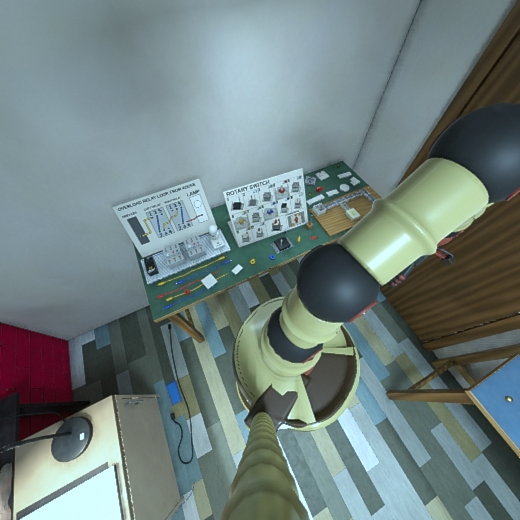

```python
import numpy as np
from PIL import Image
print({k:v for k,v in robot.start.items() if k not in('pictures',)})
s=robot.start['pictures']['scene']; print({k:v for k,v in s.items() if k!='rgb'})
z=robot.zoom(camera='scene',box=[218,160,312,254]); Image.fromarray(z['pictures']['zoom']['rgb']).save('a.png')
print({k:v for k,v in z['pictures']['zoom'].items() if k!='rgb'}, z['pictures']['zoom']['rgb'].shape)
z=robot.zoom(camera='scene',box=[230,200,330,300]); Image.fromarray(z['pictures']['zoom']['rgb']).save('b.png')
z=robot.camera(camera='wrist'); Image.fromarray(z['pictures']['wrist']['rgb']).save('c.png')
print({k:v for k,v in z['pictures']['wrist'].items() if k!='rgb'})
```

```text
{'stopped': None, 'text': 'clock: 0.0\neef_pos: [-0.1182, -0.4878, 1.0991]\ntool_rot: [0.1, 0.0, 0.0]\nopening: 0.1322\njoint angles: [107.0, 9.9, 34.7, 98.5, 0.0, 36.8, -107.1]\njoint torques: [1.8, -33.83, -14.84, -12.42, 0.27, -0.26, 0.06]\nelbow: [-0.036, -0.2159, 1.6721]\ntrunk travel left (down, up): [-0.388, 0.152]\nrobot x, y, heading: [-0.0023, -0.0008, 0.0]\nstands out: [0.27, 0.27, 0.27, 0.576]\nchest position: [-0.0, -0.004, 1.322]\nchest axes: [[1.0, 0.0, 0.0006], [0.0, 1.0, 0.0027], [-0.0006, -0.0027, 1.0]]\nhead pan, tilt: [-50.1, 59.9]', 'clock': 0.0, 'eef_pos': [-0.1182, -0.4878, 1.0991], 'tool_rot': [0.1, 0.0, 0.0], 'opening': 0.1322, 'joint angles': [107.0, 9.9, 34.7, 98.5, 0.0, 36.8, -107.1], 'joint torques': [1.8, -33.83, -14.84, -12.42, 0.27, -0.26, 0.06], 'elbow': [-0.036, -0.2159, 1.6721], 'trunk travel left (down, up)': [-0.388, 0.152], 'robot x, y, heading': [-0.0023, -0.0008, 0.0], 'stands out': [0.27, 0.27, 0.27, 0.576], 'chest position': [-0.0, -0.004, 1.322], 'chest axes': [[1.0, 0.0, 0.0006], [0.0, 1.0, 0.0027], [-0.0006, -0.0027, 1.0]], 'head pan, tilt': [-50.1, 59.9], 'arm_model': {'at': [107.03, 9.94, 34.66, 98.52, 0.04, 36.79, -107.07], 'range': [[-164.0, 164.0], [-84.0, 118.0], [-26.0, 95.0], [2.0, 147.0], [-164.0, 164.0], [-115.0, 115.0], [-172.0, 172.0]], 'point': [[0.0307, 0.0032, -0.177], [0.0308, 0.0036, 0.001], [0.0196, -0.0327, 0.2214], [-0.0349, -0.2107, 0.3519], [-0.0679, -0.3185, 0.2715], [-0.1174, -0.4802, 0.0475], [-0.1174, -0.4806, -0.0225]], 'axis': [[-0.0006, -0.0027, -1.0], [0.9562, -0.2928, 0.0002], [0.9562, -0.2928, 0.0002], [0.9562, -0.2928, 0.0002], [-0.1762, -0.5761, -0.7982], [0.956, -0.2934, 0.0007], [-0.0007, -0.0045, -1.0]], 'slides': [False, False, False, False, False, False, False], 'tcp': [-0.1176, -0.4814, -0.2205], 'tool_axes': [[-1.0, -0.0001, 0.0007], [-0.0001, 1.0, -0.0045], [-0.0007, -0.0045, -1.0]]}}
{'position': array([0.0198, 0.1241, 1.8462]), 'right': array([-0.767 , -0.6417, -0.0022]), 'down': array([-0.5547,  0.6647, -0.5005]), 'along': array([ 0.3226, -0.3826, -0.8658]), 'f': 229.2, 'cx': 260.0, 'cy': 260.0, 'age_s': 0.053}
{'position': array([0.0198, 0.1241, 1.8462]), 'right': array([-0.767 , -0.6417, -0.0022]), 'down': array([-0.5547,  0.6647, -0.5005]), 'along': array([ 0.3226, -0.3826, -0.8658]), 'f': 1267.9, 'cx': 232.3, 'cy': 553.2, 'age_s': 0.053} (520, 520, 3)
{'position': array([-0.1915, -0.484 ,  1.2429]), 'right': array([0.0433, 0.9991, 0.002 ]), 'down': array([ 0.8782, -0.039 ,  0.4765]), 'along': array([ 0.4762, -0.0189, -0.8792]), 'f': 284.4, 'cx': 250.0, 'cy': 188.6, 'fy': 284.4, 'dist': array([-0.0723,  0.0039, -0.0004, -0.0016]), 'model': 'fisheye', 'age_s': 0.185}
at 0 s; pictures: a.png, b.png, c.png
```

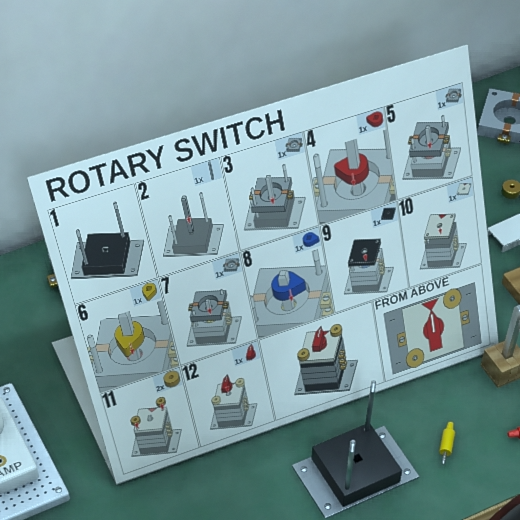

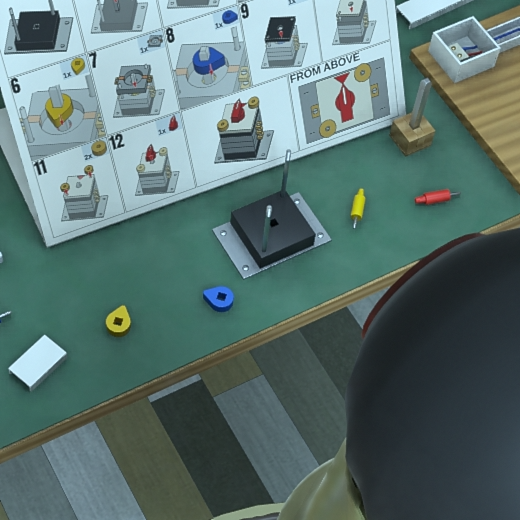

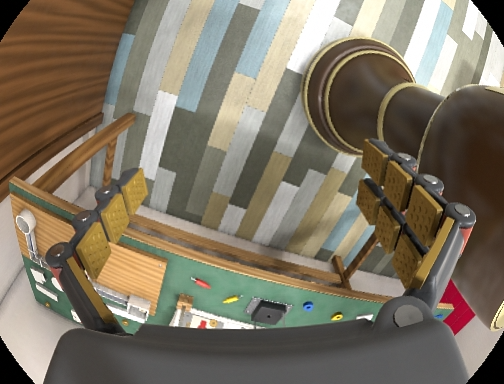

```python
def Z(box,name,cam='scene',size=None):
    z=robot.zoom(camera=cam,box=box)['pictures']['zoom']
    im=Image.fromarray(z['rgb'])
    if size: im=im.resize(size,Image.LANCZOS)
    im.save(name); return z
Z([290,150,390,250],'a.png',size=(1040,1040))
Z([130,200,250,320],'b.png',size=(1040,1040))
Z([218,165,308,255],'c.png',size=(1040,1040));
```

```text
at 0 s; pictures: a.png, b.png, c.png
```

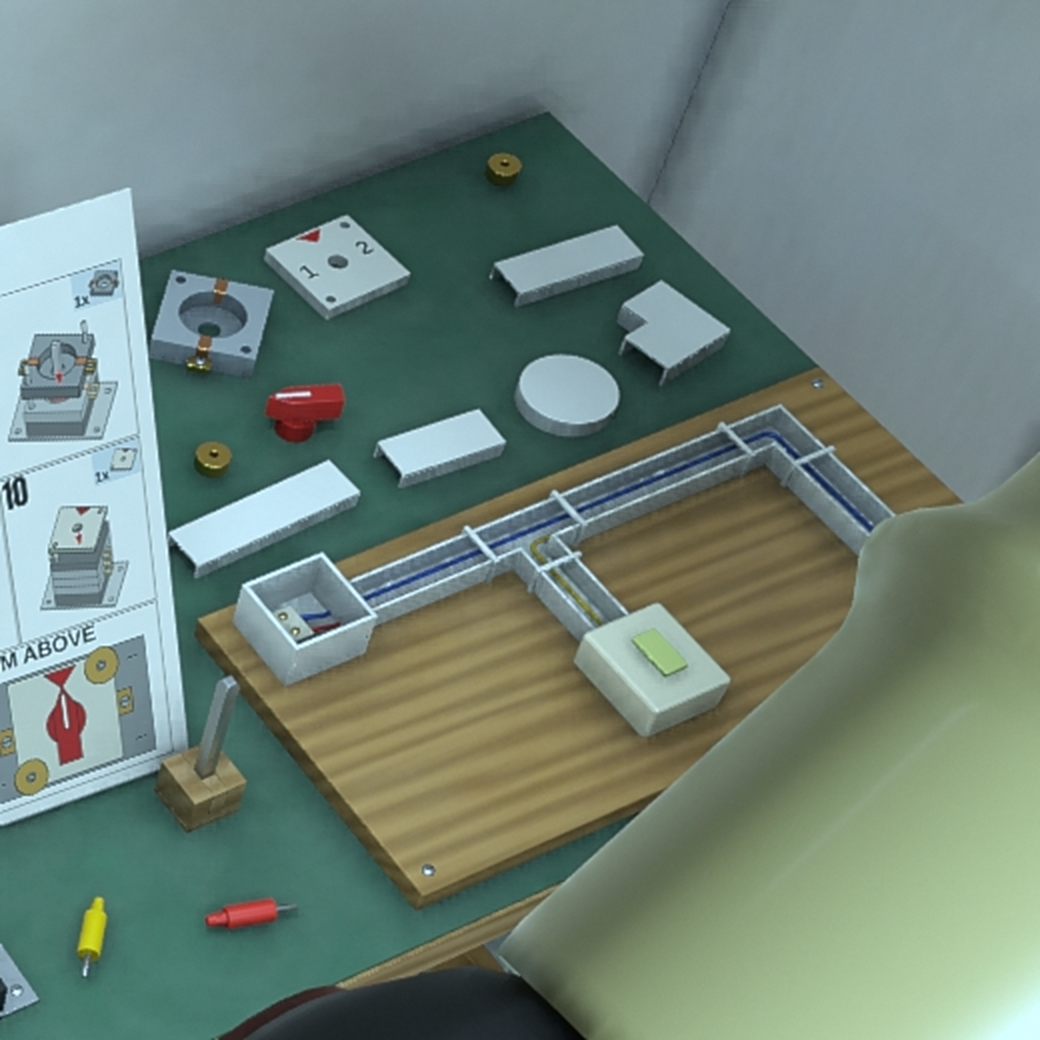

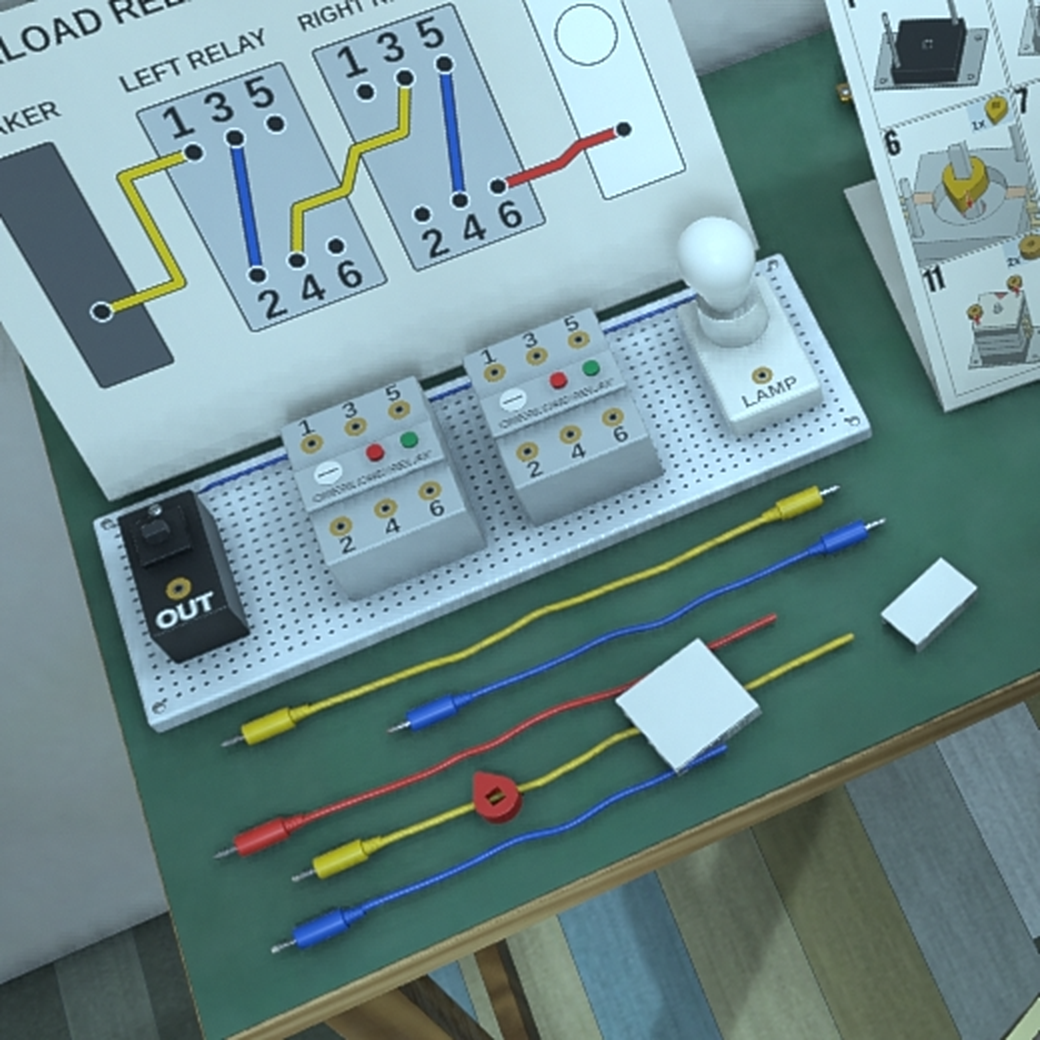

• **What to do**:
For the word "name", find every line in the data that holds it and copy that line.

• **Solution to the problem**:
def Z(box,name,cam='scene',size=None):
    im.save(name); return z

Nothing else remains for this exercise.